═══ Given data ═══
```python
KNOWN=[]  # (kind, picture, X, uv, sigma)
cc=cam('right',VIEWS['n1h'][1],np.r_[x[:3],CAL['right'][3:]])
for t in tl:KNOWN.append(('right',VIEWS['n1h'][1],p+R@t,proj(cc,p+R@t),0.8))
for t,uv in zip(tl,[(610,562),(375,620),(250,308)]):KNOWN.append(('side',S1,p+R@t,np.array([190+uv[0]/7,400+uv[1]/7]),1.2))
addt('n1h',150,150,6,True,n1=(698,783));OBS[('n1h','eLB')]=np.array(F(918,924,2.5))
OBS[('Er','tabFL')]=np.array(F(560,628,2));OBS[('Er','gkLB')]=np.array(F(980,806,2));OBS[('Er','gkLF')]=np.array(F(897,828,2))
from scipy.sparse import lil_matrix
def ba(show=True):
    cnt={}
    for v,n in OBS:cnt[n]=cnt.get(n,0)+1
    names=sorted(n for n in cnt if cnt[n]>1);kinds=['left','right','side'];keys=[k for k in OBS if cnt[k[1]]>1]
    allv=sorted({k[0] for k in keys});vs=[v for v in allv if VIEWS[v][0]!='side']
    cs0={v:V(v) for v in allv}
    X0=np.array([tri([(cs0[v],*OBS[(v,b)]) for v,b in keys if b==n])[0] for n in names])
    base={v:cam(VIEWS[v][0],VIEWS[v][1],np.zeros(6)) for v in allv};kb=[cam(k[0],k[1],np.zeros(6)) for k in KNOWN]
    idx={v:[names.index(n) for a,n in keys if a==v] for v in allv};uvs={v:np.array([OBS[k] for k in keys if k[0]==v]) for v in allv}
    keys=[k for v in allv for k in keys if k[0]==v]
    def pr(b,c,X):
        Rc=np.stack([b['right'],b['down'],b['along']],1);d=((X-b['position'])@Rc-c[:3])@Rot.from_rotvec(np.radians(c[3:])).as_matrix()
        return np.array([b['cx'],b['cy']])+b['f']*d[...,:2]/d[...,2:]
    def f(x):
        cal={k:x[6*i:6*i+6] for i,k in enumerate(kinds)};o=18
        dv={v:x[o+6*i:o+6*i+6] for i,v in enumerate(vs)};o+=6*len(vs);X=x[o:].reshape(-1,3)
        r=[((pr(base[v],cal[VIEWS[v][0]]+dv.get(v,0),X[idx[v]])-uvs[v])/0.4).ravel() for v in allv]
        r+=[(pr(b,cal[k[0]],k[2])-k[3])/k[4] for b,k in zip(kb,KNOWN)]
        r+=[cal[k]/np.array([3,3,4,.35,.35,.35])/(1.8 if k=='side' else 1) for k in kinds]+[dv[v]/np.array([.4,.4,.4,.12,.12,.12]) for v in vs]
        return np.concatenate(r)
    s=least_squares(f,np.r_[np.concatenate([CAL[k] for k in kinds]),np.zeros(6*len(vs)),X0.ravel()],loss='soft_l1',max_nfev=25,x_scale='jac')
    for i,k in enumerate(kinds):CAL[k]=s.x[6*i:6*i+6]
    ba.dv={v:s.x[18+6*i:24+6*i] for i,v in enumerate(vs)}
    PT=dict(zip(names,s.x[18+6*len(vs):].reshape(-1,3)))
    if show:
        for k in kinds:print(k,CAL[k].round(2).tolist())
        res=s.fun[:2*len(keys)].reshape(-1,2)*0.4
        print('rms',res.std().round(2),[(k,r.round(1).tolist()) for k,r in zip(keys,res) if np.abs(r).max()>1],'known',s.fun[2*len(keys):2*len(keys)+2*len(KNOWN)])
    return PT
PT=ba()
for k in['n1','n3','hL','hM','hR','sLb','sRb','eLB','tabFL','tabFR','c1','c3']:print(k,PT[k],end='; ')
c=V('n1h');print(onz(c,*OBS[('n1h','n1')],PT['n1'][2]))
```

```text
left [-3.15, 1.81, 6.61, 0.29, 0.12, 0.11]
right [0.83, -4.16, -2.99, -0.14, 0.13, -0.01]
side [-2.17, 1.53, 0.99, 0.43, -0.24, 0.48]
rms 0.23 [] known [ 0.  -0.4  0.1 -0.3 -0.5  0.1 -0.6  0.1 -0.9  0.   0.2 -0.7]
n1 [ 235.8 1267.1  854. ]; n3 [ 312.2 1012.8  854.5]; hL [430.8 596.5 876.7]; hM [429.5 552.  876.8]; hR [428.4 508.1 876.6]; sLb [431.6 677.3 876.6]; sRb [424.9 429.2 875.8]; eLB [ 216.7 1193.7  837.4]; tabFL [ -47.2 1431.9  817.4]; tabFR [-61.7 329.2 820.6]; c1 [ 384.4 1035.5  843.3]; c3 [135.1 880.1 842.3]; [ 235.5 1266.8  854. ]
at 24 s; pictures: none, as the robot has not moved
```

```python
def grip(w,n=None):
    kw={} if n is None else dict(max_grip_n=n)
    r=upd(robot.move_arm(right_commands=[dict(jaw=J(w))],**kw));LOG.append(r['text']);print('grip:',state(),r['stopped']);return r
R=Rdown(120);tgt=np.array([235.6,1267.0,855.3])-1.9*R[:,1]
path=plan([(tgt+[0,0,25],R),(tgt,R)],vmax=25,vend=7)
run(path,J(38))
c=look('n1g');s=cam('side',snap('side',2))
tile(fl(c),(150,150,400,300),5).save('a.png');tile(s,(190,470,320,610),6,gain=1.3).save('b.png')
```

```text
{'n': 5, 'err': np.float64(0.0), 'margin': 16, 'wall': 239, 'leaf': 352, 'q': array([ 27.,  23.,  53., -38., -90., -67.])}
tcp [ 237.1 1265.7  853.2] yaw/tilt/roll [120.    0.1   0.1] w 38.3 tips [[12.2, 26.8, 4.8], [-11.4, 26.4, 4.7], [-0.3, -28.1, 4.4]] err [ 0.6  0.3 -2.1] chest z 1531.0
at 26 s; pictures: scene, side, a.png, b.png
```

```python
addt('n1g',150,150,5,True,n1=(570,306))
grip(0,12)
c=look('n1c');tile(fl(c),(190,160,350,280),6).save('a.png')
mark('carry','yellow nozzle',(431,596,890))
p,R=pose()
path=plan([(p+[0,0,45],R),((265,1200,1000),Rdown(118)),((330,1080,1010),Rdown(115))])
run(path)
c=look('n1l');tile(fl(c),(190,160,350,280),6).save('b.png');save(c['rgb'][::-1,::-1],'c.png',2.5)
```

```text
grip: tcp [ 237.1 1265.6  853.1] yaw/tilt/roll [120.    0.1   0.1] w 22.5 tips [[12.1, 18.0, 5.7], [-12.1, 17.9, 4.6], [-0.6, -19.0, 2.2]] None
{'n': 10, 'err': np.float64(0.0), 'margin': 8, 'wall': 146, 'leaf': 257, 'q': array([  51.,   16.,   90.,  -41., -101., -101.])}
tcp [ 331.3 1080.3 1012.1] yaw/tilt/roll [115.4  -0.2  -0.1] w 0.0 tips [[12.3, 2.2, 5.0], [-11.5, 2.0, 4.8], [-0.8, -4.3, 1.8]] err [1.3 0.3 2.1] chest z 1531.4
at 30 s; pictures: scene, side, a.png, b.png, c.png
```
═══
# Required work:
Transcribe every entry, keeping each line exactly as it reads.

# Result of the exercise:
```python
KNOWN=[]  # (kind, picture, X, uv, sigma)
cc=cam('right',VIEWS['n1h'][1],np.r_[x[:3],CAL['right'][3:]])
for t in tl:KNOWN.append(('right',VIEWS['n1h'][1],p+R@t,proj(cc,p+R@t),0.8))
for t,uv in zip(tl,[(610,562),(375,620),(250,308)]):KNOWN.append(('side',S1,p+R@t,np.array([190+uv[0]/7,400+uv[1]/7]),1.2))
addt('n1h',150,150,6,True,n1=(698,783));OBS[('n1h','eLB')]=np.array(F(918,924,2.5))
OBS[('Er','tabFL')]=np.array(F(560,628,2));OBS[('Er','gkLB')]=np.array(F(980,806,2));OBS[('Er','gkLF')]=np.array(F(897,828,2))
from scipy.sparse import lil_matrix
def ba(show=True):
    cnt={}
    for v,n in OBS:cnt[n]=cnt.get(n,0)+1
    names=sorted(n for n in cnt if cnt[n]>1);kinds=['left','right','side'];keys=[k for k in OBS if cnt[k[1]]>1]
    allv=sorted({k[0] for k in keys});vs=[v for v in allv if VIEWS[v][0]!='side']
    cs0={v:V(v) for v in allv}
    X0=np.array([tri([(cs0[v],*OBS[(v,b)]) for v,b in keys if b==n])[0] for n in names])
    base={v:cam(VIEWS[v][0],VIEWS[v][1],np.zeros(6)) for v in allv};kb=[cam(k[0],k[1],np.zeros(6)) for k in KNOWN]
    idx={v:[names.index(n) for a,n in keys if a==v] for v in allv};uvs={v:np.array([OBS[k] for k in keys if k[0]==v]) for v in allv}
    keys=[k for v in allv for k in keys if k[0]==v]
    def pr(b,c,X):
        Rc=np.stack([b['right'],b['down'],b['along']],1);d=((X-b['position'])@Rc-c[:3])@Rot.from_rotvec(np.radians(c[3:])).as_matrix()
        return np.array([b['cx'],b['cy']])+b['f']*d[...,:2]/d[...,2:]
    def f(x):
        cal={k:x[6*i:6*i+6] for i,k in enumerate(kinds)};o=18
        dv={v:x[o+6*i:o+6*i+6] for i,v in enumerate(vs)};o+=6*len(vs);X=x[o:].reshape(-1,3)
        r=[((pr(base[v],cal[VIEWS[v][0]]+dv.get(v,0),X[idx[v]])-uvs[v])/0.4).ravel() for v in allv]
        r+=[(pr(b,cal[k[0]],k[2])-k[3])/k[4] for b,k in zip(kb,KNOWN)]
        r+=[cal[k]/np.array([3,3,4,.35,.35,.35])/(1.8 if k=='side' else 1) for k in kinds]+[dv[v]/np.array([.4,.4,.4,.12,.12,.12]) for v in vs]
        return np.concatenate(r)
    s=least_squares(f,np.r_[np.concatenate([CAL[k] for k in kinds]),np.zeros(6*len(vs)),X0.ravel()],loss='soft_l1',max_nfev=25,x_scale='jac')
    for i,k in enumerate(kinds):CAL[k]=s.x[6*i:6*i+6]
    ba.dv={v:s.x[18+6*i:24+6*i] for i,v in enumerate(vs)}
    PT=dict(zip(names,s.x[18+6*len(vs):].reshape(-1,3)))
    if show:
        for k in kinds:print(k,CAL[k].round(2).tolist())
        res=s.fun[:2*len(keys)].reshape(-1,2)*0.4
        print('rms',res.std().round(2),[(k,r.round(1).tolist()) for k,r in zip(keys,res) if np.abs(r).max()>1],'known',s.fun[2*len(keys):2*len(keys)+2*len(KNOWN)])
    return PT
PT=ba()
for k in['n1','n3','hL','hM','hR','sLb','sRb','eLB','tabFL','tabFR','c1','c3']:print(k,PT[k],end='; ')
c=V('n1h');print(onz(c,*OBS[('n1h','n1')],PT['n1'][2]))
```

```text
left [-3.15, 1.81, 6.61, 0.29, 0.12, 0.11]
right [0.83, -4.16, -2.99, -0.14, 0.13, -0.01]
side [-2.17, 1.53, 0.99, 0.43, -0.24, 0.48]
rms 0.23 [] known [ 0.  -0.4  0.1 -0.3 -0.5  0.1 -0.6  0.1 -0.9  0.   0.2 -0.7]
n1 [ 235.8 1267.1  854. ]; n3 [ 312.2 1012.8  854.5]; hL [430.8 596.5 876.7]; hM [429.5 552.  876.8]; hR [428.4 508.1 876.6]; sLb [431.6 677.3 876.6]; sRb [424.9 429.2 875.8]; eLB [ 216.7 1193.7  837.4]; tabFL [ -47.2 1431.9  817.4]; tabFR [-61.7 329.2 820.6]; c1 [ 384.4 1035.5  843.3]; c3 [135.1 880.1 842.3]; [ 235.5 1266.8  854. ]
at 24 s; pictures: none, as the robot has not moved
```

```python
def grip(w,n=None):
    kw={} if n is None else dict(max_grip_n=n)
    r=upd(robot.move_arm(right_commands=[dict(jaw=J(w))],**kw));LOG.append(r['text']);print('grip:',state(),r['stopped']);return r
R=Rdown(120);tgt=np.array([235.6,1267.0,855.3])-1.9*R[:,1]
path=plan([(tgt+[0,0,25],R),(tgt,R)],vmax=25,vend=7)
run(path,J(38))
c=look('n1g');s=cam('side',snap('side',2))
tile(fl(c),(150,150,400,300),5).save('a.png');tile(s,(190,470,320,610),6,gain=1.3).save('b.png')
```

```text
{'n': 5, 'err': np.float64(0.0), 'margin': 16, 'wall': 239, 'leaf': 352, 'q': array([ 27.,  23.,  53., -38., -90., -67.])}
tcp [ 237.1 1265.7  853.2] yaw/tilt/roll [120.    0.1   0.1] w 38.3 tips [[12.2, 26.8, 4.8], [-11.4, 26.4, 4.7], [-0.3, -28.1, 4.4]] err [ 0.6  0.3 -2.1] chest z 1531.0
at 26 s; pictures: scene, side, a.png, b.png
```

```python
addt('n1g',150,150,5,True,n1=(570,306))
grip(0,12)
c=look('n1c');tile(fl(c),(190,160,350,280),6).save('a.png')
mark('carry','yellow nozzle',(431,596,890))
p,R=pose()
path=plan([(p+[0,0,45],R),((265,1200,1000),Rdown(118)),((330,1080,1010),Rdown(115))])
run(path)
c=look('n1l');tile(fl(c),(190,160,350,280),6).save('b.png');save(c['rgb'][::-1,::-1],'c.png',2.5)
```

```text
grip: tcp [ 237.1 1265.6  853.1] yaw/tilt/roll [120.    0.1   0.1] w 22.5 tips [[12.1, 18.0, 5.7], [-12.1, 17.9, 4.6], [-0.6, -19.0, 2.2]] None
{'n': 10, 'err': np.float64(0.0), 'margin': 8, 'wall': 146, 'leaf': 257, 'q': array([  51.,   16.,   90.,  -41., -101., -101.])}
tcp [ 331.3 1080.3 1012.1] yaw/tilt/roll [115.4  -0.2  -0.1] w 0.0 tips [[12.3, 2.2, 5.0], [-11.5, 2.0, 4.8], [-0.8, -4.3, 1.8]] err [1.3 0.3 2.1] chest z 1531.4
at 30 s; pictures: scene, side, a.png, b.png, c.png
```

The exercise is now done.